Clearly, the 1.8-litre petrol is the most powerful with 131bhp and 128lb-ft of torque, giving a 0-62mph time of 9.3secs and a 121mph top speed.
For most drivers however, the 1.4-litre diesel will give more than enough performance for the road. It has a healthy 88bhp and 140lb-ft of torque - it manages 109mph and reaches 62mph in 10.7 seconds. The 1.3-litre petrol is tardier (106mph, 11.5 seconds) but claws back points by being smoother, sweeter, quieter and much revvier.
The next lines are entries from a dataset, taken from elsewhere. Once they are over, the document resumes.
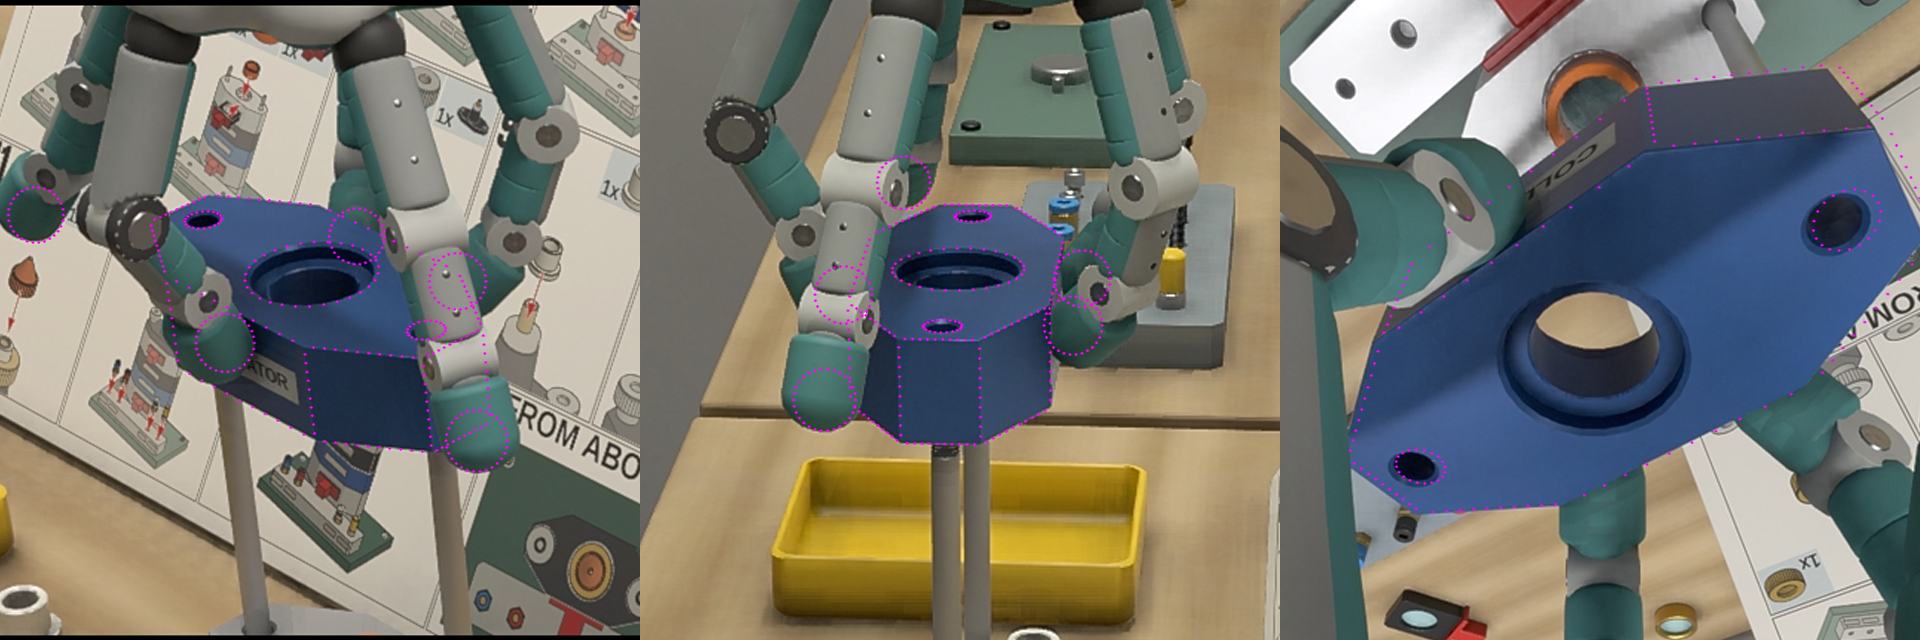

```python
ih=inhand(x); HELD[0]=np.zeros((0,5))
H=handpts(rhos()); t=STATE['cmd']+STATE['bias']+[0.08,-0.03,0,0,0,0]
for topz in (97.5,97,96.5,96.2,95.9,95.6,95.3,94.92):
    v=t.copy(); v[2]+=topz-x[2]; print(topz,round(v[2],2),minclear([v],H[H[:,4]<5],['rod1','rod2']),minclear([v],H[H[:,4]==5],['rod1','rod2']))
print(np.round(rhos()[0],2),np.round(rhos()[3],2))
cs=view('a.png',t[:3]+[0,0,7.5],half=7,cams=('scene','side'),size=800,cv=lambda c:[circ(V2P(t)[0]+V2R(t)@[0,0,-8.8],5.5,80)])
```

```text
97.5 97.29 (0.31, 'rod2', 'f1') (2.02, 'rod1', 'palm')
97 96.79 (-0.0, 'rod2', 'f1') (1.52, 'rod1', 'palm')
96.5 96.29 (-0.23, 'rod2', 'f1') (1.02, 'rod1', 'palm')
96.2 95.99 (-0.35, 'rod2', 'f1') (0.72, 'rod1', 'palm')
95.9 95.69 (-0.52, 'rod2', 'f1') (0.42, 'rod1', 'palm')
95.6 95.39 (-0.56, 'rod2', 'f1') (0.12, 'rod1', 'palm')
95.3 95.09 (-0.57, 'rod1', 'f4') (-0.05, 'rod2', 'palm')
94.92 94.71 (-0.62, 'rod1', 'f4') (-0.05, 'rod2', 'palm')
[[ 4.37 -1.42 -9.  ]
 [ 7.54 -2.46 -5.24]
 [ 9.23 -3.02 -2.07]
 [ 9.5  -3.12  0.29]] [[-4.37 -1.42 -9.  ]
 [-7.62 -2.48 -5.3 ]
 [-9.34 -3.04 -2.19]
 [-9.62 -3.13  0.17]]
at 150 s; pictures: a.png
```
And the 1.0? A Yaris weighs more than an Aygo (although the 1.0-litre one stills snicks under the one-tonne watershed in three-door form) so you'd expect an entry-level Yaris to be quite sluggish. The figures bear that out - it posts a 96mph top speed and a 15.7-second 0-62mph time - but the relaxed, low-pitched, three-cylinder note makes you think the engine is working less hard than it really is. Consequently you're less aware of its limitations, but loading the Yaris with five people would probably kill its performance completely.
It's interesting that the acceleration figures are significantly worse with an MMT transmission, reflecting its relatively tardy getaway and shift speed.